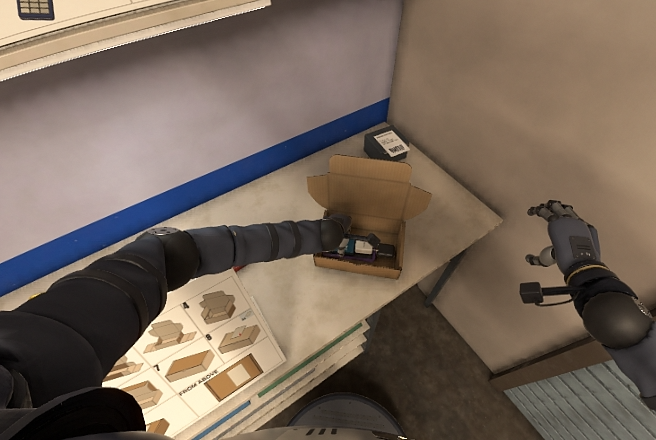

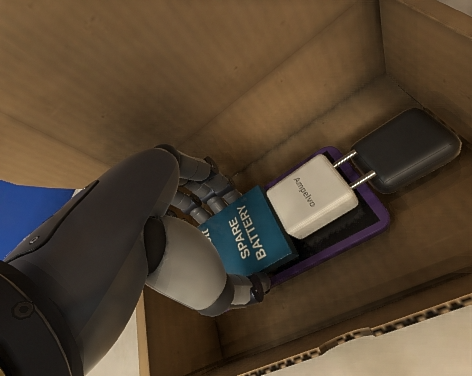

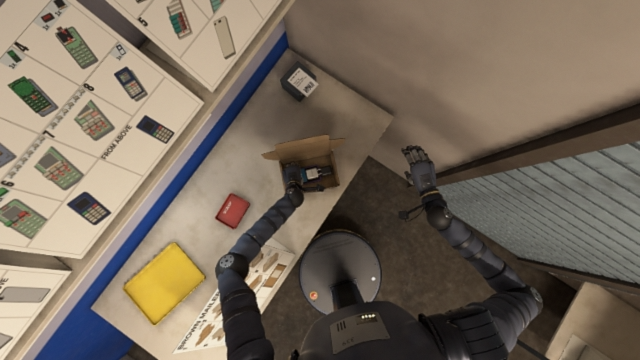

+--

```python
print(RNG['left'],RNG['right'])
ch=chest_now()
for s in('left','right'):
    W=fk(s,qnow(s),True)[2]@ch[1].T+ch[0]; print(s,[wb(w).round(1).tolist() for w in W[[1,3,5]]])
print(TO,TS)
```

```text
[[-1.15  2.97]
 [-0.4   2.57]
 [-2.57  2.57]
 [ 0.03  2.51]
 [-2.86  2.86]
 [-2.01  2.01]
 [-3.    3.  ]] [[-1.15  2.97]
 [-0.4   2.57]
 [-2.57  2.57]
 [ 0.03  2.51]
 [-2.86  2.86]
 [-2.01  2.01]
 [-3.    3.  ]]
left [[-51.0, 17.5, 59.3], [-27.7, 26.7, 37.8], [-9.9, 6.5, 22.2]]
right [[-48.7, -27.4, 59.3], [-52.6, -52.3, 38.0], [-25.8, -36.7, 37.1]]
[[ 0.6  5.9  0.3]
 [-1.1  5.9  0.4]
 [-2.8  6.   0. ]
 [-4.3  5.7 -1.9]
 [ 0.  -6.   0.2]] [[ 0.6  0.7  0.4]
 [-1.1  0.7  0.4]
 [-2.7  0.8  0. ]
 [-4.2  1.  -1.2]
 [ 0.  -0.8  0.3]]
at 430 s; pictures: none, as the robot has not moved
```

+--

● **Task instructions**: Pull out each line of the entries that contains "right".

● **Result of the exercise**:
print(RNG['left'],RNG['right'])
for s in('left','right'):
right [[-48.7, -27.4, 59.3], [-52.6, -52.3, 38.0], [-25.8, -36.7, 37.1]]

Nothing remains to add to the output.